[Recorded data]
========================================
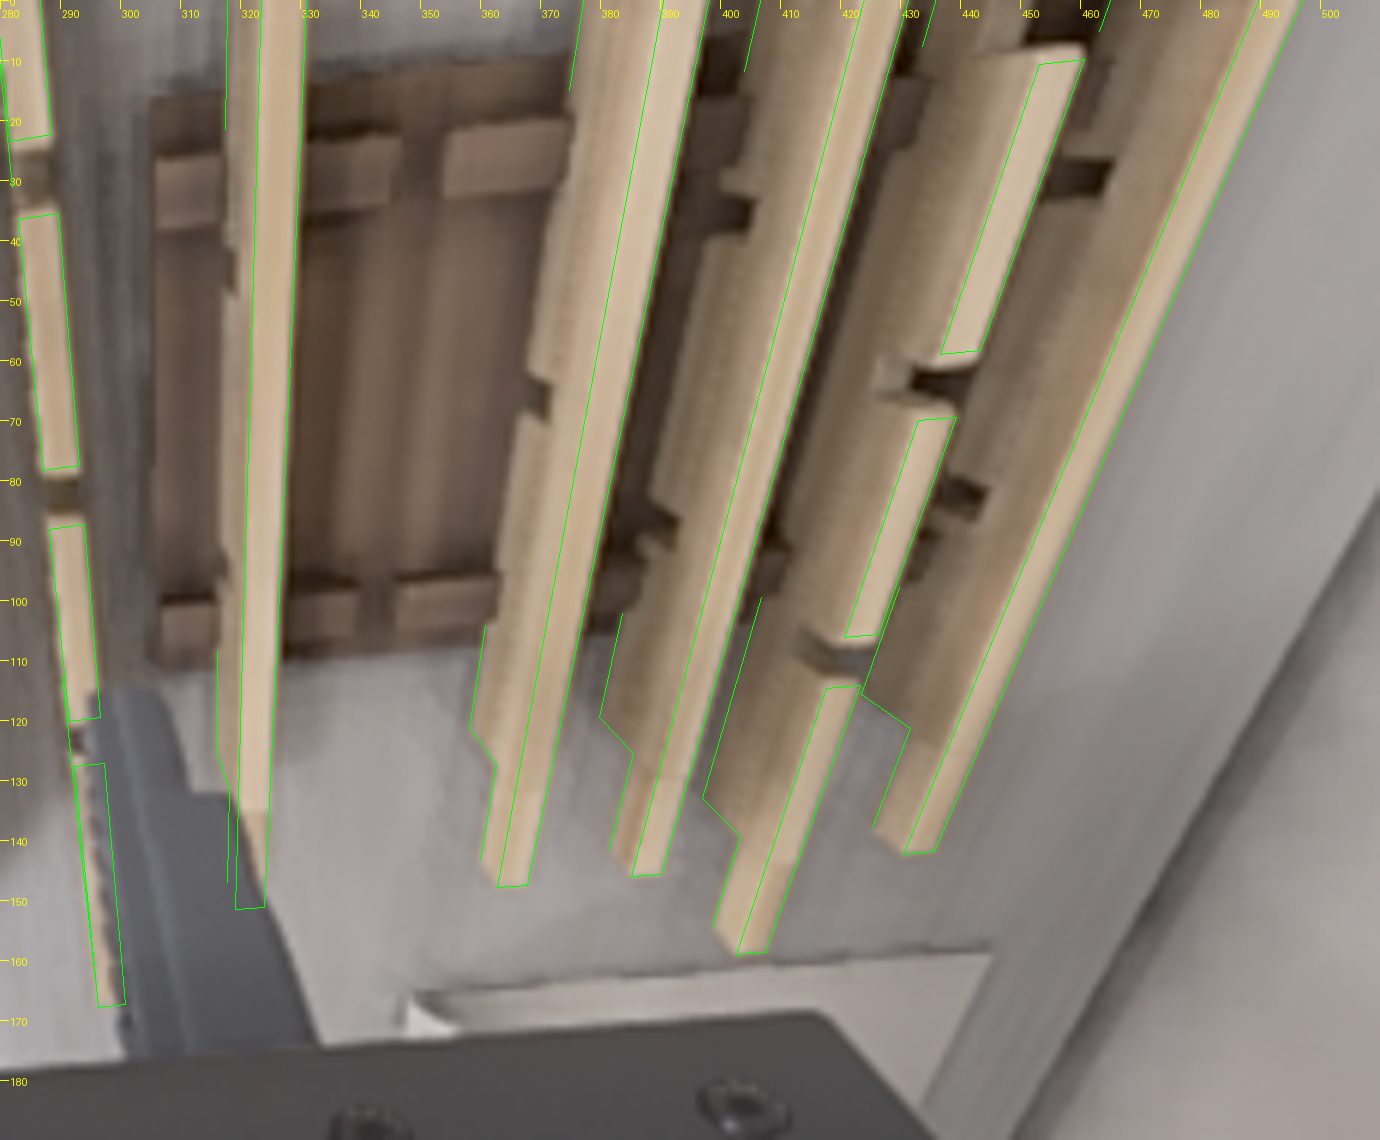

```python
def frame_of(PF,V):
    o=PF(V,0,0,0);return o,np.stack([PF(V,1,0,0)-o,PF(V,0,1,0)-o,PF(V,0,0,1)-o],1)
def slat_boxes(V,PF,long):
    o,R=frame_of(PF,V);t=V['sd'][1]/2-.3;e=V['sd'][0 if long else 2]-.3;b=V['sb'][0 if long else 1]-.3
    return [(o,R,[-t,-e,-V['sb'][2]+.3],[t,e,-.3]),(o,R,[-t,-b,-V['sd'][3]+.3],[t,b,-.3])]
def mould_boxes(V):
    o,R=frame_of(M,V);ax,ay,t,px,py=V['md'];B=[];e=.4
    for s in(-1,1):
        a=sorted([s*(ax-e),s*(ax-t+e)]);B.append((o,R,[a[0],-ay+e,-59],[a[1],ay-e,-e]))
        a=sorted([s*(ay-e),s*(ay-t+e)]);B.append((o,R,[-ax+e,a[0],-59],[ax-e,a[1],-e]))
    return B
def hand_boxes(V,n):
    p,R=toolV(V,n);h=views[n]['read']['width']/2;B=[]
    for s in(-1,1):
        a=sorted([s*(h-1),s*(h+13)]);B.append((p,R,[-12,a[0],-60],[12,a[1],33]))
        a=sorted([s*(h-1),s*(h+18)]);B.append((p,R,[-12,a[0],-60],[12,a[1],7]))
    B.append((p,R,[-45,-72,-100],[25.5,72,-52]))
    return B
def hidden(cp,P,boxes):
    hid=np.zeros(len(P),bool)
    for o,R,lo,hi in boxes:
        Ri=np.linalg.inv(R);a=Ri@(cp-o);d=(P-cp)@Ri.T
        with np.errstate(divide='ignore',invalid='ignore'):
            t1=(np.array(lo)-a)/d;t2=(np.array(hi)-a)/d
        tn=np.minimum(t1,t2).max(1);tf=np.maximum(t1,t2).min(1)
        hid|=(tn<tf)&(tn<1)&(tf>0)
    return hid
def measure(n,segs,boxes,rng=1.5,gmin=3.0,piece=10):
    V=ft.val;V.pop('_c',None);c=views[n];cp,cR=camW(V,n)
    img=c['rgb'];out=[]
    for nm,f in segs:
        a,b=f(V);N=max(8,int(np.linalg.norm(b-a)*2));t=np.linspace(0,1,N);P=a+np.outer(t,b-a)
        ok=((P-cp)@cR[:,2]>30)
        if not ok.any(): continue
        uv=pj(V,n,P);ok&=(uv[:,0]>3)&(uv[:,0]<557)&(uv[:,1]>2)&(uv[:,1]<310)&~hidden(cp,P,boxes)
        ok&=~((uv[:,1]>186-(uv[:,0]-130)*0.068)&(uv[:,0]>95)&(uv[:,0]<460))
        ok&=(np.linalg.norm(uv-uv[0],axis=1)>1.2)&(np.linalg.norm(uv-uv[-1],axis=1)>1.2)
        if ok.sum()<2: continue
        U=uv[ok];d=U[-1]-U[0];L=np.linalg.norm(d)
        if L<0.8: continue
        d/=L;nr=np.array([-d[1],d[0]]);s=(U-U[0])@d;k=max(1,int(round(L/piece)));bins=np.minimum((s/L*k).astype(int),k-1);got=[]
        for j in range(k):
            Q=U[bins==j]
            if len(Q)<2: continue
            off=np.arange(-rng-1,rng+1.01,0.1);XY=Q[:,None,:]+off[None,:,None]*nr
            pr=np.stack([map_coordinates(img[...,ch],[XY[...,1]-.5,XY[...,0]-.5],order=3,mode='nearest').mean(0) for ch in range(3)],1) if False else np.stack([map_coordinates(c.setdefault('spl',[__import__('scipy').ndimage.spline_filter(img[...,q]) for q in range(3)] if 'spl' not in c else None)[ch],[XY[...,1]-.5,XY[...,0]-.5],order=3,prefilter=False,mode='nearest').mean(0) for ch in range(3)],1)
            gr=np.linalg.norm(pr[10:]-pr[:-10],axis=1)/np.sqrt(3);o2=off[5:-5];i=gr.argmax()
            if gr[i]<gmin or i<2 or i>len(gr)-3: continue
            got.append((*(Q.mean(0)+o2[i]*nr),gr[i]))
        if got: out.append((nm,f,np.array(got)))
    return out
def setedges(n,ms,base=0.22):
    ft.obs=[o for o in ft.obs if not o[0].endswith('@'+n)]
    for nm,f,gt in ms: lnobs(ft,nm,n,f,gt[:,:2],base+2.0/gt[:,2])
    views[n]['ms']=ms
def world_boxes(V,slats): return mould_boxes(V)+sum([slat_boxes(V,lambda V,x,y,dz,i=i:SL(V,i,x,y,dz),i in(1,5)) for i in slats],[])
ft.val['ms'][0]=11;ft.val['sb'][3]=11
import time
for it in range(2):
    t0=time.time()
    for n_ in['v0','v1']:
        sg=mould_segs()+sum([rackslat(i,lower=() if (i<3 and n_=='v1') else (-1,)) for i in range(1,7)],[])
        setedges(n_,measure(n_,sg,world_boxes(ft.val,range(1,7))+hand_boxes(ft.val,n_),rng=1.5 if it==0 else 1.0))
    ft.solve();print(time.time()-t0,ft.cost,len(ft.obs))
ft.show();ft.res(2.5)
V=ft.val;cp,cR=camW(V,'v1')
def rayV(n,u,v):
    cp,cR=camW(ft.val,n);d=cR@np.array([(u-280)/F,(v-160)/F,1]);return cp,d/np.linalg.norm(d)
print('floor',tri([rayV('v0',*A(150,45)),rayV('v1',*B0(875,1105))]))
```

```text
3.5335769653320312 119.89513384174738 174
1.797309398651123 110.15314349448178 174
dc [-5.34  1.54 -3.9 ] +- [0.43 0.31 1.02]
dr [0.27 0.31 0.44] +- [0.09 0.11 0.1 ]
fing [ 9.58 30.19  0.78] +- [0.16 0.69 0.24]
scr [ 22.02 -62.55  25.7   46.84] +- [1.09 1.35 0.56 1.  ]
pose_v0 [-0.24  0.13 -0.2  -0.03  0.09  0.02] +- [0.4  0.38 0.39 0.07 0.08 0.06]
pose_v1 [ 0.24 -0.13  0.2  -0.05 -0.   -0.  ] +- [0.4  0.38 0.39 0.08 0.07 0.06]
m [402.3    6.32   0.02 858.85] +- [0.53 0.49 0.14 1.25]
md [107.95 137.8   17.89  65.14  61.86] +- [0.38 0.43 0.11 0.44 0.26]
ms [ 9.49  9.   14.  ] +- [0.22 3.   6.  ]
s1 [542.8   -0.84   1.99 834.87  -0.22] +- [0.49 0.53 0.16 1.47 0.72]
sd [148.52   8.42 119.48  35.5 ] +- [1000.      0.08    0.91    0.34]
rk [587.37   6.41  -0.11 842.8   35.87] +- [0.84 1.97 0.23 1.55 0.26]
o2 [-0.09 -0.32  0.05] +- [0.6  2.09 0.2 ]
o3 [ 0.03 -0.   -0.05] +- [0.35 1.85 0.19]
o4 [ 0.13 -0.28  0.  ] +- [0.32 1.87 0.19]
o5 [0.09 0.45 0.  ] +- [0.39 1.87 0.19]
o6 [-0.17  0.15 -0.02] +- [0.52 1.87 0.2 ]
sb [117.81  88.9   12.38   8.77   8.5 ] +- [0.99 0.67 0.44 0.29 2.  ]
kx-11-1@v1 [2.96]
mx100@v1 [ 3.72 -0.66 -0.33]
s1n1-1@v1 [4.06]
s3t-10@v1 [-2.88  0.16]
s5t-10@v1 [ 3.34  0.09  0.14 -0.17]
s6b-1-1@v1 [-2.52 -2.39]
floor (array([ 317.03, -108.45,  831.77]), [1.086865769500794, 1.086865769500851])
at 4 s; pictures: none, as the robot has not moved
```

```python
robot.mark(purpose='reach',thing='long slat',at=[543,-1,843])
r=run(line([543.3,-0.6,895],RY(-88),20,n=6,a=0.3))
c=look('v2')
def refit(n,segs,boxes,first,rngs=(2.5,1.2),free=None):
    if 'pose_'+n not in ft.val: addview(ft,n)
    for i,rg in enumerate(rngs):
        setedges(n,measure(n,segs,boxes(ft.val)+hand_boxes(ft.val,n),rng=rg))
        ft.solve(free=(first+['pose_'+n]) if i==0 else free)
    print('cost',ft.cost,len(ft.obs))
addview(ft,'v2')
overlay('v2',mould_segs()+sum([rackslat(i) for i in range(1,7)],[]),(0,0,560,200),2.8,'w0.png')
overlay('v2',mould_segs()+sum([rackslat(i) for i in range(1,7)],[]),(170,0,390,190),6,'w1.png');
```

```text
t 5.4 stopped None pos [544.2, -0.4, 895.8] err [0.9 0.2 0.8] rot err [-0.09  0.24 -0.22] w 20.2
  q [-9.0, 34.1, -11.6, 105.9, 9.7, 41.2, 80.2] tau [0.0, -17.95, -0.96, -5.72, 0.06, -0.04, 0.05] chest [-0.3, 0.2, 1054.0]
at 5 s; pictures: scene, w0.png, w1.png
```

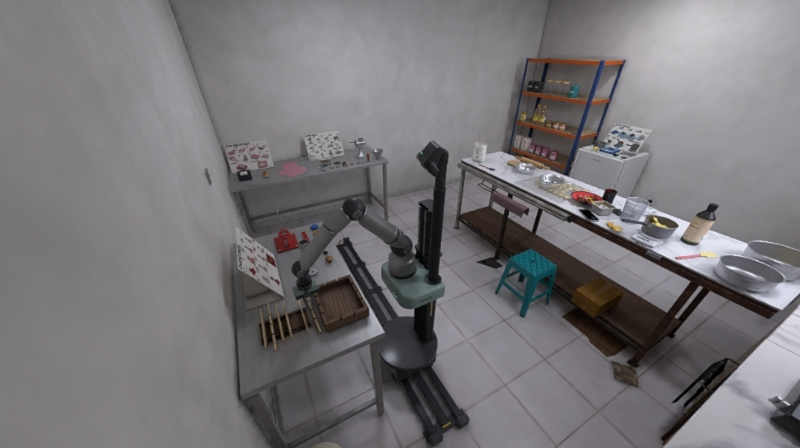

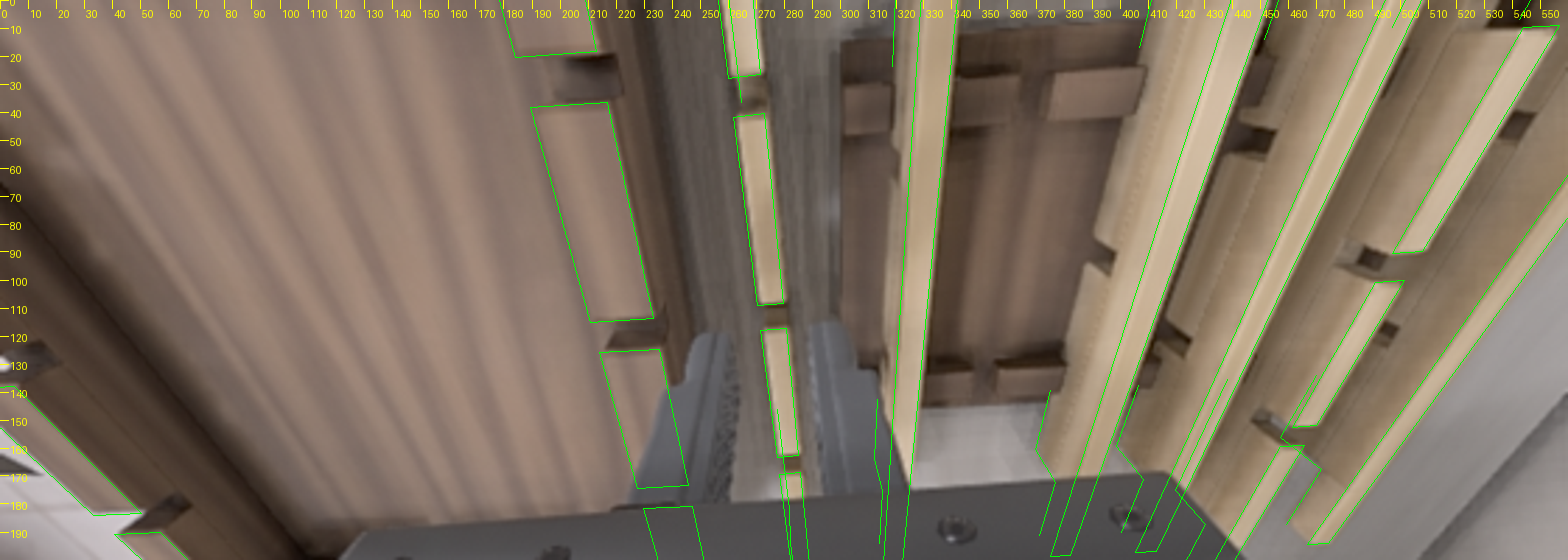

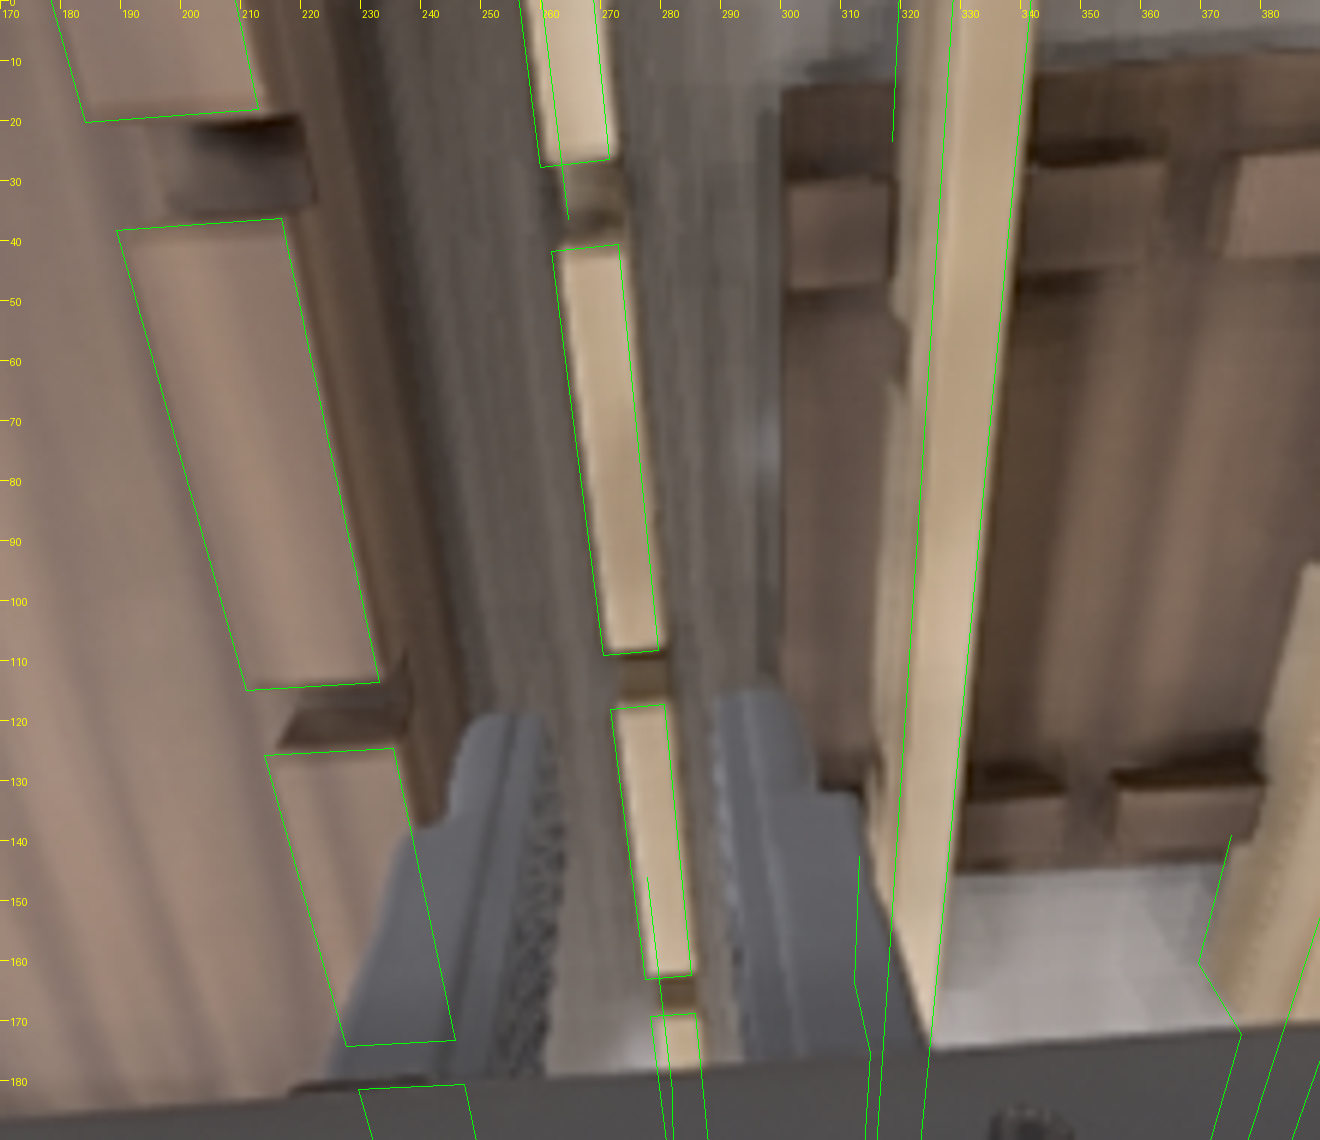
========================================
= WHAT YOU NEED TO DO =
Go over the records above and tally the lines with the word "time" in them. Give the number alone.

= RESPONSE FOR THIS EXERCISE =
3